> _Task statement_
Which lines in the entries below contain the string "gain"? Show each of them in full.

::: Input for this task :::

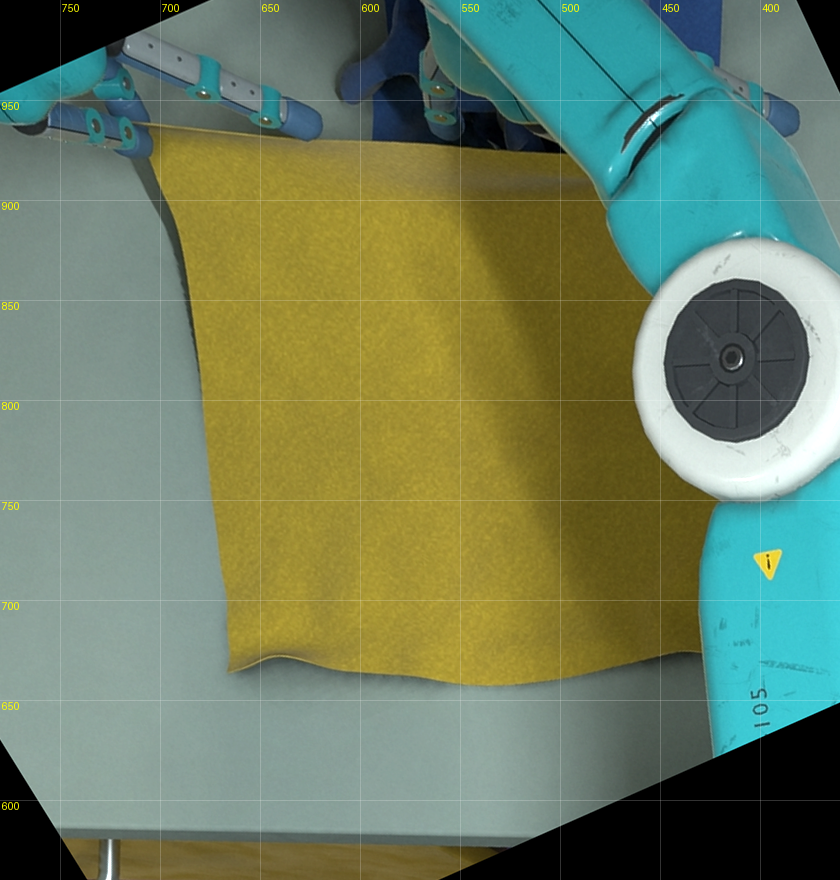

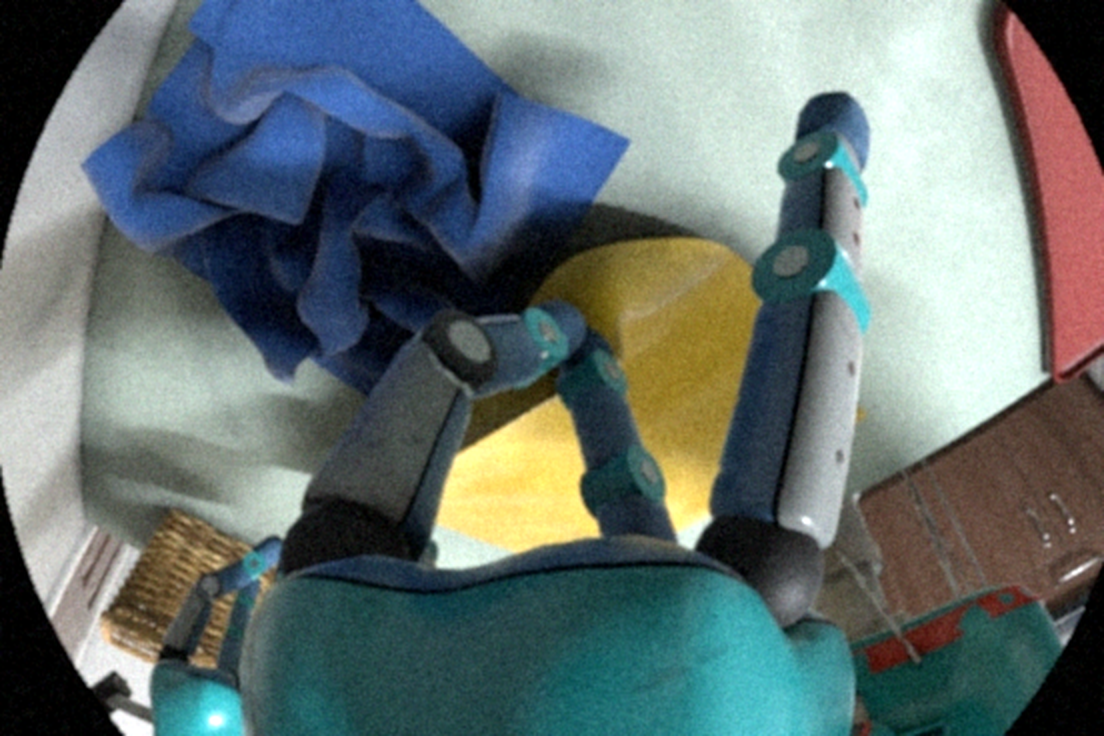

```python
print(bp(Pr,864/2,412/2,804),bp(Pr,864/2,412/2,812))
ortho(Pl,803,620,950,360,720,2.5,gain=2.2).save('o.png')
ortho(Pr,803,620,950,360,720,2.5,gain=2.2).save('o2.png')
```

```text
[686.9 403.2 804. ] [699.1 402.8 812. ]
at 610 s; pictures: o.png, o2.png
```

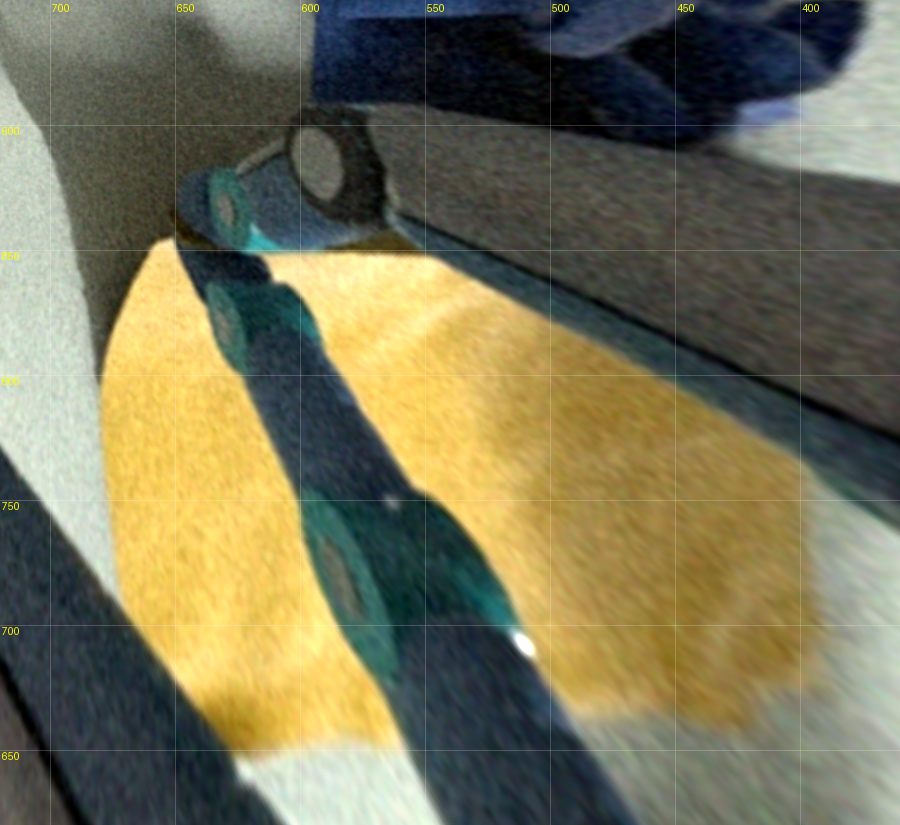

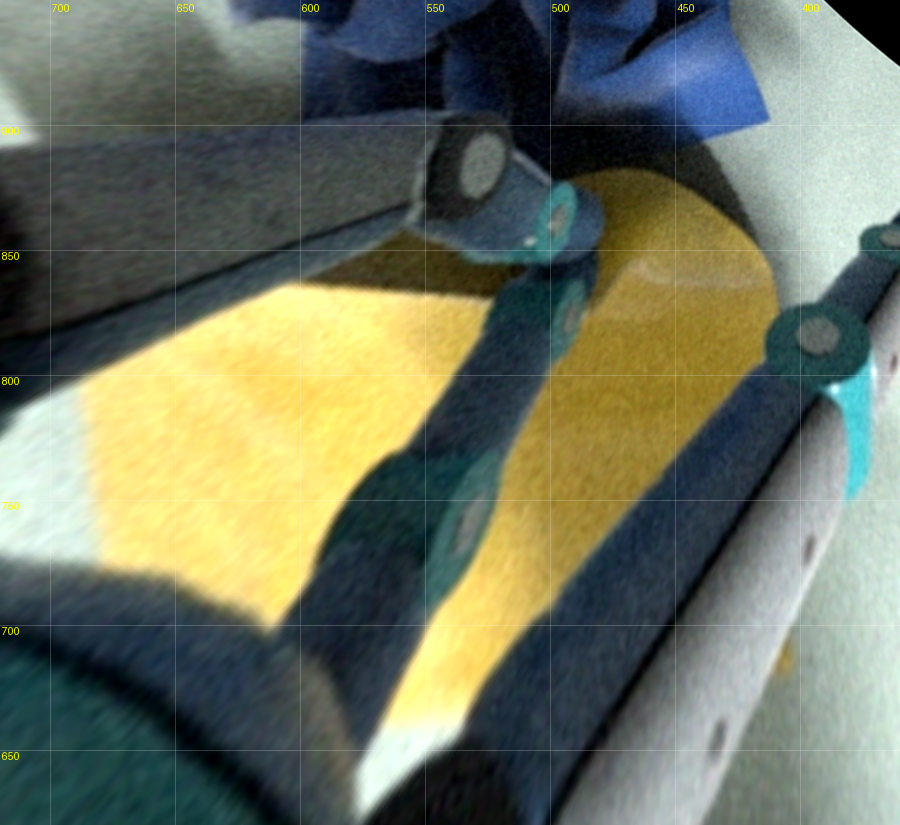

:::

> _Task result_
ortho(Pl,803,620,950,360,720,2.5,gain=2.2).save('o.png')
ortho(Pr,803,620,950,360,720,2.5,gain=2.2).save('o2.png')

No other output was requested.